The reaction of 1,2-diphenyl-3,4-bis(2,4,6-triisopropylphenylphosphinidene)cyclobutene (95) with pentacarbonyltungsten leads to an interesting result, as depicted in Scheme 33: it not only serves as a bidentate ligand to yield 97 but also it yields 96 as a monodentate ligand. More interestingly, the ligand serves as a side-on ligand to yield 98 [104].

4.3. Synthetic Application to Catalytic Reactions of DPCB–Transition Metal Complexes

DPCB complexes are effective catalysts for organic reactions [36,103,105,106,107]. Scheme 34 demonstrates some of the cross-coupling reactions—such as the Sonogashira [99] (A), Suzuki–Miyaura (B) [105], and Migita–Kosugi–Stille (C) [108] reactions catalyzed by DPCB–transition metal complexes—with representative examples.

Scheme 35 shows some other examples.
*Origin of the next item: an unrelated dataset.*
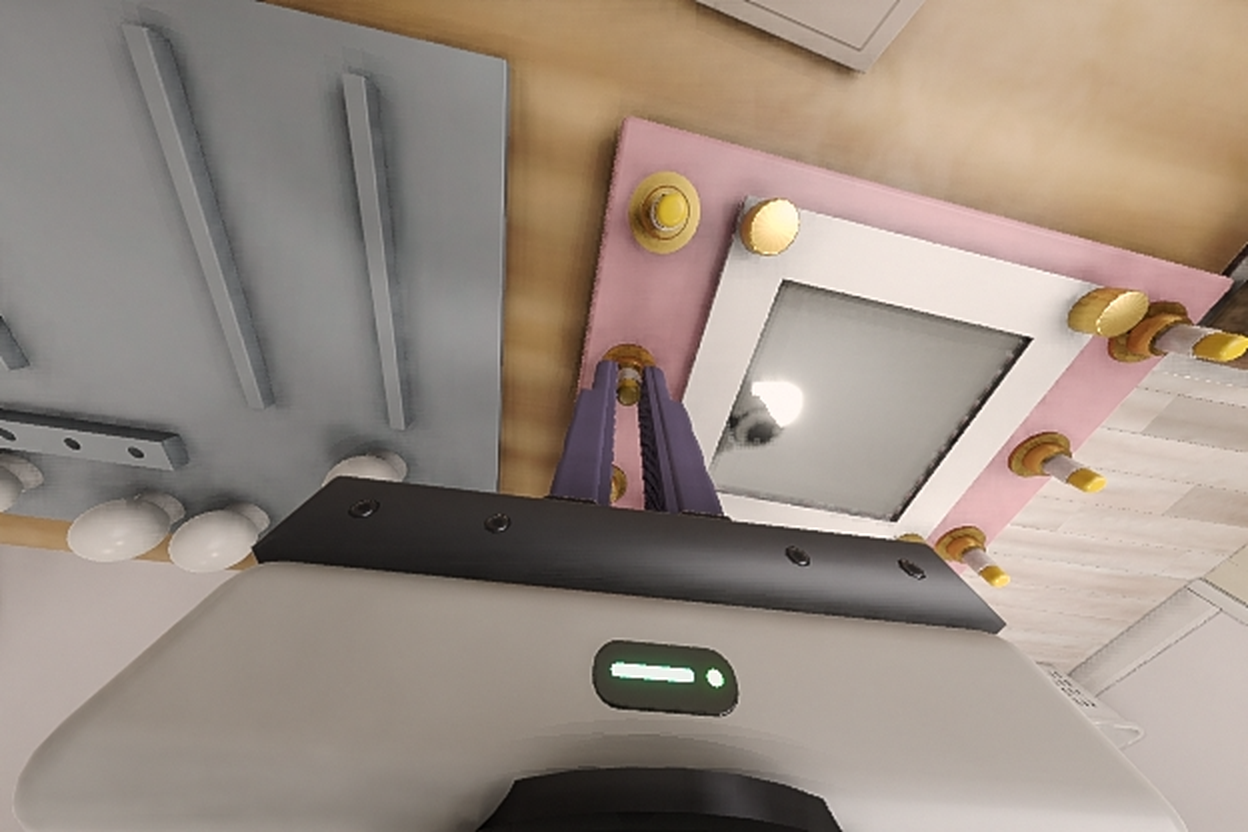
The Ullmann-type amination reactions (A) can be executed with a DPCB catalyst without a solvent at room temperature [109,110]. Hydroamination to 1,3-dienes (B) can be induced at room temperature without a solvent [103]. An enyne metathesis reaction (C) proceeds via a DPCB–gold complex 93 [101]. Cyanation reactions (D) are widely applied to convert halobenzenes to cyanobenzenes catalyzed by 94 [111]. Ethylene polymerization (E) is catalyzed by thermally stable palladium and a platinum DPCB-ligated catalyst such as 91 and 92 [97,100].

A stable (π-allyl)palladium complex such as 94 (shown in Scheme 32) [103] has shown a wide range of catalytic reactivity including in the Tsuji–Trost-type reaction that enables allylic alcohols to yield amines via the elimination of water [36,105,106] under mild conditions such as room temperature for 1 h with a 0.1 mol% DPCB–palladium catalyst.
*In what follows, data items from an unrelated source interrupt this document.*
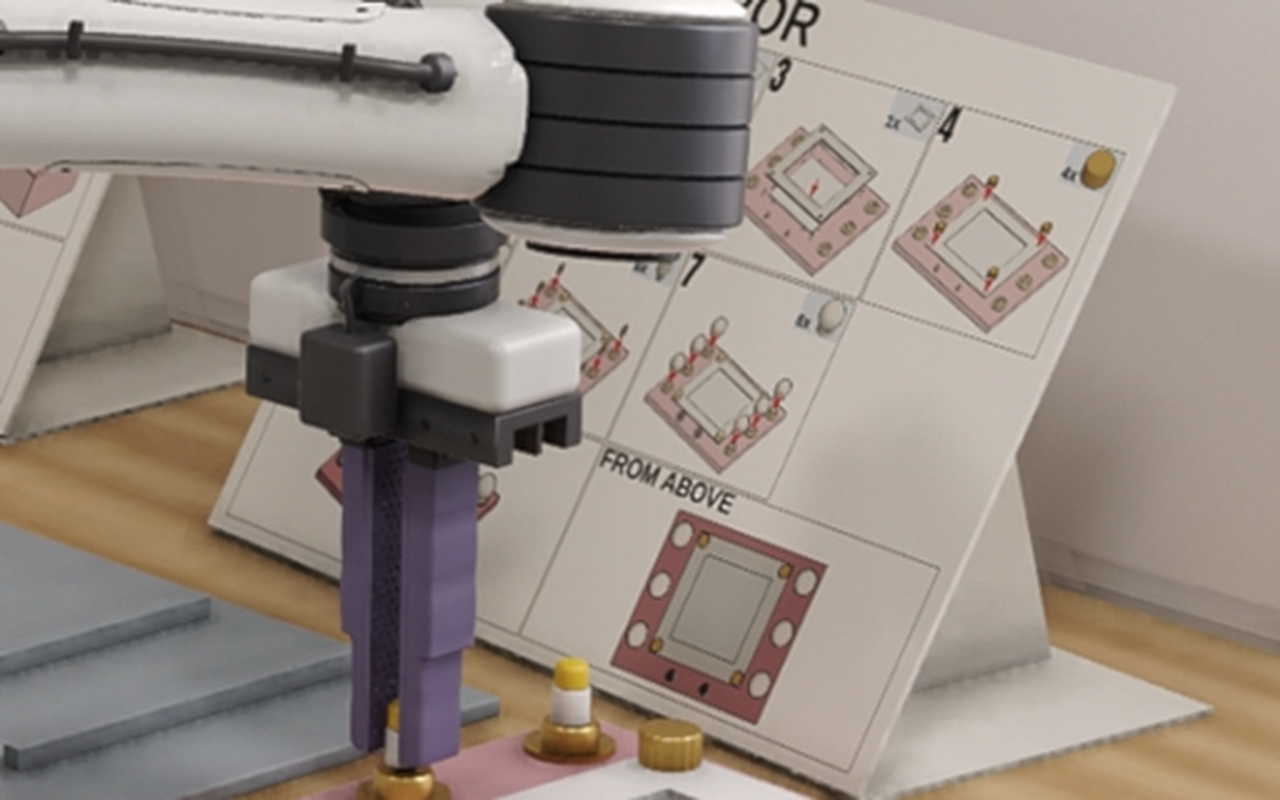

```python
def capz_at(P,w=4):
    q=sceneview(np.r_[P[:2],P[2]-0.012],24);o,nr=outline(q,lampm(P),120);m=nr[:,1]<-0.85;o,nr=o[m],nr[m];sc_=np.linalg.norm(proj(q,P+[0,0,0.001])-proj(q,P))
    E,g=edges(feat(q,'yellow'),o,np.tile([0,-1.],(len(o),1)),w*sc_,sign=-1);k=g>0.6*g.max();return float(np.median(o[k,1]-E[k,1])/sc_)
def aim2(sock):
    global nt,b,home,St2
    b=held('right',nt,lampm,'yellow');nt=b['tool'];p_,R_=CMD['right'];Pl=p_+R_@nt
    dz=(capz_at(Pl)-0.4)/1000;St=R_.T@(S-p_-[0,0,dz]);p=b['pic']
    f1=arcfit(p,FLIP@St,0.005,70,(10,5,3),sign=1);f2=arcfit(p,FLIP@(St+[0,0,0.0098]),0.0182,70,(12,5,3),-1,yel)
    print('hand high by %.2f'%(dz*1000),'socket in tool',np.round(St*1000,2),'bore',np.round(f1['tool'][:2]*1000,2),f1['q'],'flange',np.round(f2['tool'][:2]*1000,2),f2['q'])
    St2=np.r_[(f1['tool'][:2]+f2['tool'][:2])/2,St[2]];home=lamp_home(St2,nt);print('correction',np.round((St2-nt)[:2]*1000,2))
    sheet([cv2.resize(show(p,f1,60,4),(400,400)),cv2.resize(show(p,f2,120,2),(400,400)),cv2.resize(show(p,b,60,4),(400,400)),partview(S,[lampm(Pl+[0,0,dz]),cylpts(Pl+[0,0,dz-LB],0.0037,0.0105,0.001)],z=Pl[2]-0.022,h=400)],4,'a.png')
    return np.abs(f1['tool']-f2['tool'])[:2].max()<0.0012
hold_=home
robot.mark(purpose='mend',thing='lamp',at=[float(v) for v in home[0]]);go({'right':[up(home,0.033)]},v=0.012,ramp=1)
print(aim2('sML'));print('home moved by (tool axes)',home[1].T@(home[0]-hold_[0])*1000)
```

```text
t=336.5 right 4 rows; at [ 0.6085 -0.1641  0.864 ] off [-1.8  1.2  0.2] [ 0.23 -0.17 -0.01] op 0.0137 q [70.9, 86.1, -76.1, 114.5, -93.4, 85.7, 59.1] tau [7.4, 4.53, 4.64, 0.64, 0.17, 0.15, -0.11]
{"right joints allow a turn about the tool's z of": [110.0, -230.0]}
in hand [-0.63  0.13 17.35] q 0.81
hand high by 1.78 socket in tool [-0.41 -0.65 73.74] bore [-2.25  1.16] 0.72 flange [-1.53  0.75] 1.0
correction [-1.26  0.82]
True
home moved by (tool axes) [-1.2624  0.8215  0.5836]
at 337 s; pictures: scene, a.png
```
Scheme 36 [112] shows that, starting from either from primary or secondary C4-allylic alcohol (99 or 100), products 101 and 102 are regioselectively obtained in the same ratio (86:14) and the same yield (95%), indicating that (π-allyl)palladium complex 103 is a common intermediate.

Direct alkylation can be regioselectively achieved using carbanions from active methylene compounds such as ethyl acetylacetate (105) as a nucleophile in order to formally substitute the OH group of allylic alcohol 104 with an alkylation product (106) in a high yield, as shown in Scheme 37 [112], where an intermediate 107 is supposed to be functional. It is not necessary to convert alcohol 104 to a more reactive derivative (such as an ester or halide) as an allylic starting material in advance of conventional Tsuji–Trost reactions.
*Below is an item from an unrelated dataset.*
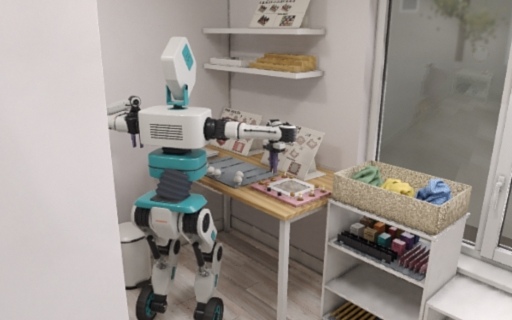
Furthermore, the reaction from a chiral alcohol 108 of 98.5 %ee yields corresponding amine 109 of the same chirality in a 92% yield, which indicates that a double inversion process is involved and surrounds intermediate 110 during the reaction course to control the stereochemistry (Scheme 38) [112].

These results indicate that DPCB ligands have a high coordination ability due to their σ-donation/π-back donation interactions, strong π-acceptor property due to their low-lying LUMO (π*), and unique coordination structure with planarity. In addition, the catalysts are highly stable toward air and reusable after reactions in most cases. The above characteristics are superior to catalysts with ligands having sp³ phosphorus or sp² nitrogen atoms for catalytic organic reactions.

Recently, Ozawa reported using pincer ligands such as 111–113 (Scheme 39) to activate CO bonds in carbon dioxide, taking advantage of the frustrated lone pair (FLP) within the ligand [113,114]. Further fundamental and applied investigation are expected to lead to progress in research of this type of low-coordinate phosphorus ligand for ideally efficient catalytic reactions.

5. Closing Remarks

Forty years have passed since a true “phosphobenzene” was prepared for the first time in 1981 via the steric protection methodology with an extremely bulky 2,4,6-tri-t-butylphenyl group (Mes*). It was believed, even theoretically, that molecules such as those with heavier main-group elements never existed as stable compounds, but various kinds of “unusual” phosphorus compounds have been isolated and characterized by utilizing the Mes* group. Interest in basic research on this class of compounds and synthetic applications for organic synthesis is high. This review article was based on a plenary lecture delivered by the author at the 23rd International Conference on Phosphorus Chemistry (ICPC-23) remotely held in Częstochowa, Poland, 5–9 July 2021 [115].